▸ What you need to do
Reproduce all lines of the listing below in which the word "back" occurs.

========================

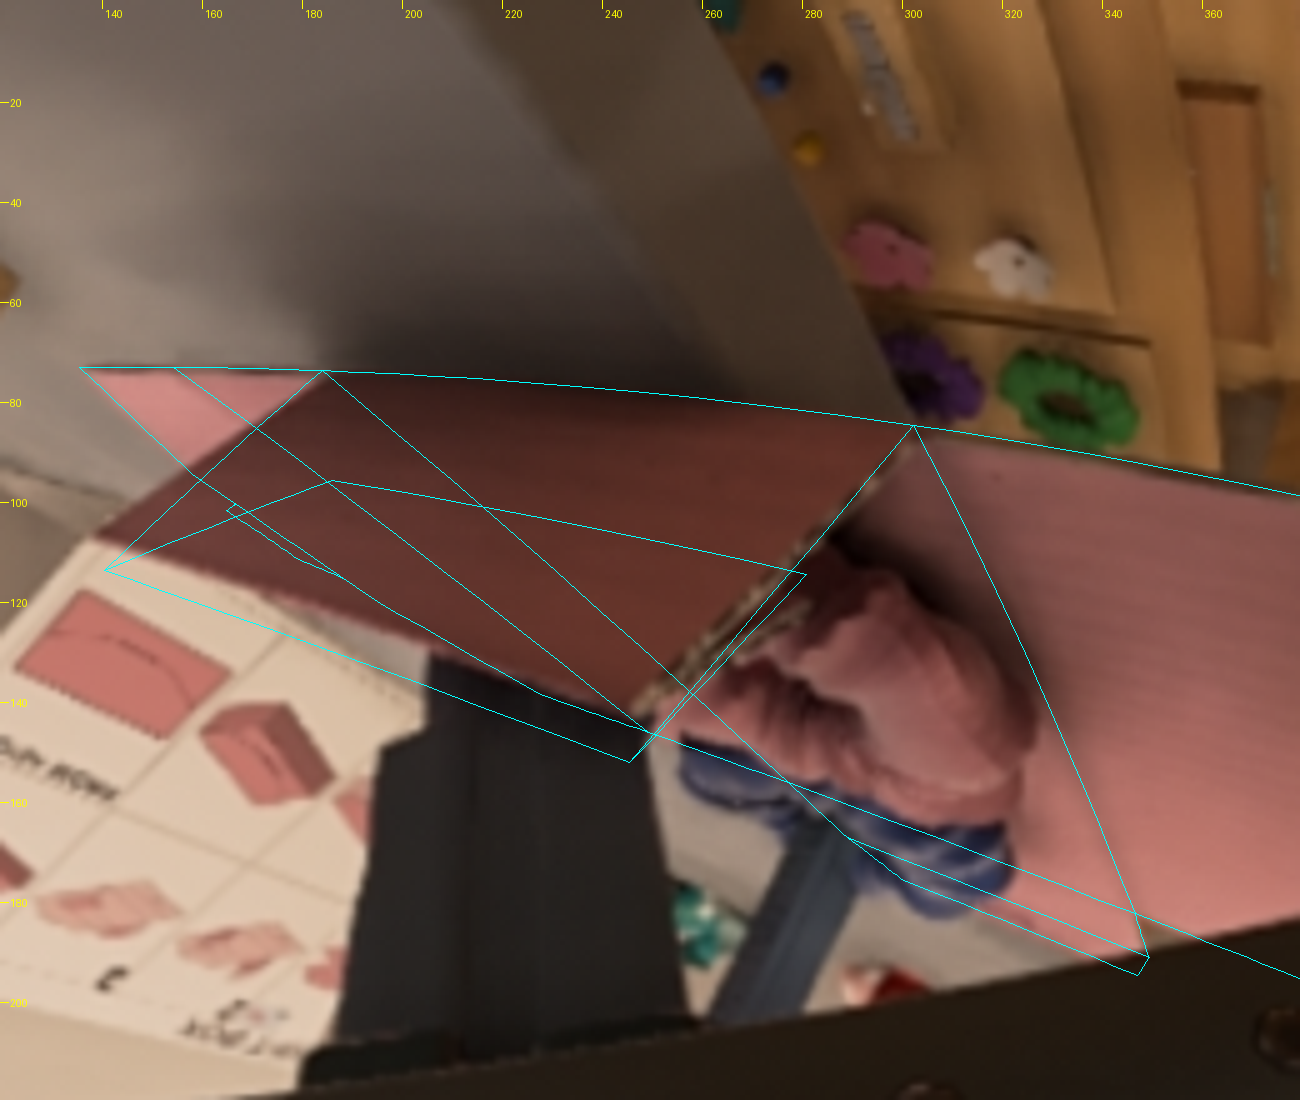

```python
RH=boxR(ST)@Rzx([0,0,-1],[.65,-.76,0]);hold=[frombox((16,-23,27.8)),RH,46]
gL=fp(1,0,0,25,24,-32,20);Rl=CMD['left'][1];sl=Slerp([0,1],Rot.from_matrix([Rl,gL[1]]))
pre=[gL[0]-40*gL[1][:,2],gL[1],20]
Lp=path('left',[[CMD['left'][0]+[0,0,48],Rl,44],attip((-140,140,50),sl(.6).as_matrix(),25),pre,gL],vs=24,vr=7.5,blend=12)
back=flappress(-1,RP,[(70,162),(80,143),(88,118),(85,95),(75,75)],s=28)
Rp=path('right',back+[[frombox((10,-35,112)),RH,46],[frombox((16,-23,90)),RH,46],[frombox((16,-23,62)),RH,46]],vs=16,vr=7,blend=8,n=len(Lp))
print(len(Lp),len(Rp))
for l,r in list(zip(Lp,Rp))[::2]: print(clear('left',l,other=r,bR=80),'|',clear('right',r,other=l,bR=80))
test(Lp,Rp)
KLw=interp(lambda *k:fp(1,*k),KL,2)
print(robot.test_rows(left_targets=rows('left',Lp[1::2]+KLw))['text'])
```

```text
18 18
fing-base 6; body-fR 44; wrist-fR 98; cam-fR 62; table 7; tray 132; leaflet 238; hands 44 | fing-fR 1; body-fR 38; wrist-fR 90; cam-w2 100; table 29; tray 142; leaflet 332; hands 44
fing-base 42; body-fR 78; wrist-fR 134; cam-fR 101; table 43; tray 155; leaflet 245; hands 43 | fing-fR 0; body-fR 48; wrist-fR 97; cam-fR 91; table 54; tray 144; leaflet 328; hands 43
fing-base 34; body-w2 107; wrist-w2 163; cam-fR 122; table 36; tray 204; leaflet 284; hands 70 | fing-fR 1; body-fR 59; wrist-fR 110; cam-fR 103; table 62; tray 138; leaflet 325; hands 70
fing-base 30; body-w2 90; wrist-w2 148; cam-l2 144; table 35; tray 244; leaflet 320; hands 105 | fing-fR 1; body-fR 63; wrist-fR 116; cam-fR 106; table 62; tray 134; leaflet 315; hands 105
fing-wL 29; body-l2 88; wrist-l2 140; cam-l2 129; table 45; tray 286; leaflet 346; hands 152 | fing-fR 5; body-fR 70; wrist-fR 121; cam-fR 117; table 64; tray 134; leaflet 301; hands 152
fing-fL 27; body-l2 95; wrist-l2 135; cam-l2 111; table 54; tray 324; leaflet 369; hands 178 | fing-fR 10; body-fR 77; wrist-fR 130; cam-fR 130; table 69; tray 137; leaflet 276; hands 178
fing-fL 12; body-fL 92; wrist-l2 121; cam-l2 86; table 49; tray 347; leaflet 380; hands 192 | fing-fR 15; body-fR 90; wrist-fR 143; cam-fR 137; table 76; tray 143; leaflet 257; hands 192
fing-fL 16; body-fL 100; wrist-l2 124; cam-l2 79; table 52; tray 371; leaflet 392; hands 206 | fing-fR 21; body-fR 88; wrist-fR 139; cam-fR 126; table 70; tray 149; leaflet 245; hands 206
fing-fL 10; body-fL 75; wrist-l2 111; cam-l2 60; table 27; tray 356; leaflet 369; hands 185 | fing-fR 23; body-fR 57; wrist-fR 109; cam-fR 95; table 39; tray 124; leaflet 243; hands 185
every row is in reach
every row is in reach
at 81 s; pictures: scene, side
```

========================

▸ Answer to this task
back=flappress(-1,RP,[(70,162),(80,143),(88,118),(85,95),(75,75)],s=28)
Rp=path('right',back+[[frombox((10,-35,112)),RH,46],[frombox((16,-23,90)),RH,46],[frombox((16,-23,62)),RH,46]],vs=16,vr=7,blend=8,n=len(Lp))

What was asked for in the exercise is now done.